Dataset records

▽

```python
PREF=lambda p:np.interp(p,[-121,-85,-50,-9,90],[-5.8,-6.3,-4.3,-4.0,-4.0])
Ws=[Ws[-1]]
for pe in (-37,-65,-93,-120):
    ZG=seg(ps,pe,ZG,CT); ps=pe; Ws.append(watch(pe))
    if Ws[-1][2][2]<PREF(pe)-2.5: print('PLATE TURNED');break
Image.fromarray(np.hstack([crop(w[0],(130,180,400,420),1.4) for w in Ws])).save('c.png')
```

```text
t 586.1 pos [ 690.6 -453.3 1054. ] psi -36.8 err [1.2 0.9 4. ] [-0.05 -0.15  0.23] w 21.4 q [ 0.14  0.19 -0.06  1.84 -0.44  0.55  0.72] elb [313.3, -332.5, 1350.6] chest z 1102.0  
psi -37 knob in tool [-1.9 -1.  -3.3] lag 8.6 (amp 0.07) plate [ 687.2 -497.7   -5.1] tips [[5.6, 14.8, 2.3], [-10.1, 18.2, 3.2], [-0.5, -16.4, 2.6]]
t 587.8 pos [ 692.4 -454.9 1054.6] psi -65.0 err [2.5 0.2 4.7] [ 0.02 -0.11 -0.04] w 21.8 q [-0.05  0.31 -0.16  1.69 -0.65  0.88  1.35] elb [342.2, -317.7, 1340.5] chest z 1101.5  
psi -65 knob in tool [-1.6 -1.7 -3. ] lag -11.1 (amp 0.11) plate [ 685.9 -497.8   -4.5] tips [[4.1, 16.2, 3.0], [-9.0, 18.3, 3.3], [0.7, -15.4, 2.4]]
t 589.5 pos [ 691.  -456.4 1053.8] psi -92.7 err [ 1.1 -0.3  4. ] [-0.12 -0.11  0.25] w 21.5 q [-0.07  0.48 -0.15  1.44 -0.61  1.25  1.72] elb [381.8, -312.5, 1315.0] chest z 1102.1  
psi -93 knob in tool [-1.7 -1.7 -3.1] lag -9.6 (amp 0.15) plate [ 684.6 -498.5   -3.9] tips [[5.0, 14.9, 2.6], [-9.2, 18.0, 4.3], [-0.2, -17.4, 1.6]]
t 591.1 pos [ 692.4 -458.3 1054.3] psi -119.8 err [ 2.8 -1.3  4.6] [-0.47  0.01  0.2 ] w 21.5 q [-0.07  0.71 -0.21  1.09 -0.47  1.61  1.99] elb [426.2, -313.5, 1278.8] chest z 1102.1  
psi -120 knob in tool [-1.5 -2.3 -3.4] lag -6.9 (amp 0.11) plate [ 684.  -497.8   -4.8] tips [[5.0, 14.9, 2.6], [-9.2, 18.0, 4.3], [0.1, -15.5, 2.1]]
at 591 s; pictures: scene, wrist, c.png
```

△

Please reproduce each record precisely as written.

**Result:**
```python
PREF=lambda p:np.interp(p,[-121,-85,-50,-9,90],[-5.8,-6.3,-4.3,-4.0,-4.0])
Ws=[Ws[-1]]
for pe in (-37,-65,-93,-120):
    ZG=seg(ps,pe,ZG,CT); ps=pe; Ws.append(watch(pe))
    if Ws[-1][2][2]<PREF(pe)-2.5: print('PLATE TURNED');break
Image.fromarray(np.hstack([crop(w[0],(130,180,400,420),1.4) for w in Ws])).save('c.png')
```

```text
t 586.1 pos [ 690.6 -453.3 1054. ] psi -36.8 err [1.2 0.9 4. ] [-0.05 -0.15  0.23] w 21.4 q [ 0.14  0.19 -0.06  1.84 -0.44  0.55  0.72] elb [313.3, -332.5, 1350.6] chest z 1102.0  
psi -37 knob in tool [-1.9 -1.  -3.3] lag 8.6 (amp 0.07) plate [ 687.2 -497.7   -5.1] tips [[5.6, 14.8, 2.3], [-10.1, 18.2, 3.2], [-0.5, -16.4, 2.6]]
t 587.8 pos [ 692.4 -454.9 1054.6] psi -65.0 err [2.5 0.2 4.7] [ 0.02 -0.11 -0.04] w 21.8 q [-0.05  0.31 -0.16  1.69 -0.65  0.88  1.35] elb [342.2, -317.7, 1340.5] chest z 1101.5  
psi -65 knob in tool [-1.6 -1.7 -3. ] lag -11.1 (amp 0.11) plate [ 685.9 -497.8   -4.5] tips [[4.1, 16.2, 3.0], [-9.0, 18.3, 3.3], [0.7, -15.4, 2.4]]
t 589.5 pos [ 691.  -456.4 1053.8] psi -92.7 err [ 1.1 -0.3  4. ] [-0.12 -0.11  0.25] w 21.5 q [-0.07  0.48 -0.15  1.44 -0.61  1.25  1.72] elb [381.8, -312.5, 1315.0] chest z 1102.1  
psi -93 knob in tool [-1.7 -1.7 -3.1] lag -9.6 (amp 0.15) plate [ 684.6 -498.5   -3.9] tips [[5.0, 14.9, 2.6], [-9.2, 18.0, 4.3], [-0.2, -17.4, 1.6]]
t 591.1 pos [ 692.4 -458.3 1054.3] psi -119.8 err [ 2.8 -1.3  4.6] [-0.47  0.01  0.2 ] w 21.5 q [-0.07  0.71 -0.21  1.09 -0.47  1.61  1.99] elb [426.2, -313.5, 1278.8] chest z 1102.1  
psi -120 knob in tool [-1.5 -2.3 -3.4] lag -6.9 (amp 0.11) plate [ 684.  -497.8   -4.8] tips [[5.0, 14.9, 2.6], [-9.2, 18.0, 4.3], [0.1, -15.5, 2.1]]
at 591 s; pictures: scene, wrist, c.png
```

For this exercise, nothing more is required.